Have you ever noticed how well La La gets along with Po and Dice on La La’s Full Court, or when Kelly and Serena come to hang out they never have any problems? Now compare that with the drink-tossing, fist-throwing drama on Real Housewives, Love and Hip-Hop, and Basketball Wives — see the difference?
Part of the reason for the change is the fact that La La actually knows the girls she’s hanging with and isn’t forced to meet up with random women for the sake of good TV. What we see on these shows is exactly what tends to happen when there’s a “new girl” in the group or you’re hanging out with women who aren’t your closest BFFs.
We all know about Evelyn Lozada’s infamous “circle,” but do you know how to get along with the outer circle—you know the new associates and friends of friends—without being a mean girl? Here are a few tips.

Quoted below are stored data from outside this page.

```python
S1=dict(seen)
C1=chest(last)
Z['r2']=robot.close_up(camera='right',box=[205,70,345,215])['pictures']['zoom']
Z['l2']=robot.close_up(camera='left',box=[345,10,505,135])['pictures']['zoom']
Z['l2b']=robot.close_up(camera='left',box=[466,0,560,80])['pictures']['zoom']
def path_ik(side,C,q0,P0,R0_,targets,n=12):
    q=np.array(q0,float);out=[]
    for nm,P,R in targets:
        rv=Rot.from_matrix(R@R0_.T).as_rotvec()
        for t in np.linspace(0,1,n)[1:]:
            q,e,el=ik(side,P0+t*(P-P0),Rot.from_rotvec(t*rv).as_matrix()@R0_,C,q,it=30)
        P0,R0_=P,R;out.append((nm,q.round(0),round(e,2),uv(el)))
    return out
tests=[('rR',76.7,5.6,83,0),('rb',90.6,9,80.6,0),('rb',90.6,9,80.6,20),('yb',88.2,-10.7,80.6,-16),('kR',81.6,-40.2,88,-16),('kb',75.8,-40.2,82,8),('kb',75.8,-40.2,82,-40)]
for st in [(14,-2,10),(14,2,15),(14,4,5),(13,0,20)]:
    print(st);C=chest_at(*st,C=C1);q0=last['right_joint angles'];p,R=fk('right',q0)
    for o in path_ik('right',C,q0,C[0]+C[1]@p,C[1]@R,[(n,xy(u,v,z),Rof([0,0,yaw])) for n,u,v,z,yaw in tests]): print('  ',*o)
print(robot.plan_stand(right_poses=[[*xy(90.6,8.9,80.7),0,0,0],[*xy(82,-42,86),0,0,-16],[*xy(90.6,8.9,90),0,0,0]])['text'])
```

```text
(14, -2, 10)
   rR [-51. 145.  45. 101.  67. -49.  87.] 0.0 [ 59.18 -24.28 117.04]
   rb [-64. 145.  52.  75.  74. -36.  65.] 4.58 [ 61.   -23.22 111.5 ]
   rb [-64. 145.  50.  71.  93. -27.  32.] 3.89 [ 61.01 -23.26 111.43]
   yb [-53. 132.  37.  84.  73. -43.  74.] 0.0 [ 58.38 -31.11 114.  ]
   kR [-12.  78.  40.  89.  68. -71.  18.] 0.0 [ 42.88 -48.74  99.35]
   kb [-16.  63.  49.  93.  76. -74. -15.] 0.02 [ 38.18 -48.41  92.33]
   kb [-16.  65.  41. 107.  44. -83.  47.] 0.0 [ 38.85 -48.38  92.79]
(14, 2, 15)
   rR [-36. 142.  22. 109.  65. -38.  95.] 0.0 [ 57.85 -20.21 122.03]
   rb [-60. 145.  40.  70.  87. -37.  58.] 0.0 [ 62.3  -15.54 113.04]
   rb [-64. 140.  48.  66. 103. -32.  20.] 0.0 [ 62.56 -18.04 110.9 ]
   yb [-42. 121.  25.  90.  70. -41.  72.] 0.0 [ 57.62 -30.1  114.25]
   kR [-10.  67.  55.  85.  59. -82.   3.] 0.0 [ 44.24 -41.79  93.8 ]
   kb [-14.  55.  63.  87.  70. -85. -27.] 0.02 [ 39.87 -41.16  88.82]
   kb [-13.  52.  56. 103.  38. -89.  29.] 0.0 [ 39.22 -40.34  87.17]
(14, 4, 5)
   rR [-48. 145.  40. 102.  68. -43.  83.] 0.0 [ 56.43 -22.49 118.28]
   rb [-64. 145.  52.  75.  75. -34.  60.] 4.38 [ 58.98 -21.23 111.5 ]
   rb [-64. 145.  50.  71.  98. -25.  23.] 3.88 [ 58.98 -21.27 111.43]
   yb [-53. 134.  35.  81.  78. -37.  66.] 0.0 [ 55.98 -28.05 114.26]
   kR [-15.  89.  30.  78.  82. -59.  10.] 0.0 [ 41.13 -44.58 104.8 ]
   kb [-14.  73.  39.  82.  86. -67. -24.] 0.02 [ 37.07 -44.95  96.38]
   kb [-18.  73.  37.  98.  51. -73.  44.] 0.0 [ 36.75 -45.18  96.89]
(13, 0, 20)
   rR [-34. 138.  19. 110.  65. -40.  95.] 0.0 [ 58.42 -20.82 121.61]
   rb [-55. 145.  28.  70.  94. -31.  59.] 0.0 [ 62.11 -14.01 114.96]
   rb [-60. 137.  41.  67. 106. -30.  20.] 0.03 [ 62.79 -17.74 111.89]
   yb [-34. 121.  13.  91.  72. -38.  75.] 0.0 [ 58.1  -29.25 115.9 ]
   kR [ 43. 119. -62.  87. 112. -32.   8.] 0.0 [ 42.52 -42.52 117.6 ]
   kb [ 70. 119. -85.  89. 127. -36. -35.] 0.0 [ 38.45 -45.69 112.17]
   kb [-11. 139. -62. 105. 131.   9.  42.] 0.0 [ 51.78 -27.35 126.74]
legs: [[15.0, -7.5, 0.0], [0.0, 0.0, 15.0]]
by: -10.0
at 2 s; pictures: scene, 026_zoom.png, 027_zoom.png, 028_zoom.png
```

I’m the worst at this because I like to segment my friends and hang out in small groups. Whenever I know someone else is tagging along, I get a little iffy about how that may change the dynamic, but in my experience that’s been an unnecessary worry the majority of the time. If you go into a situation expecting not to like someone, you’ll be sure to find a reason not to and you could miss out on a cool friend or even a professional contact by being too standoffish. At least give the relationship a friendly try in the beginning.
Keep a tight lip
On the other hand, you don’t know these women so there’s no need to tell them everything about you. Remember, when you meet someone new, you’re being sized up just as much they’re making a first impression on you. It’s best to keep a lid on the deep dark secrets only your closest girls need to know (Kimbella), and definitely limit the gossip—it’s not a good look.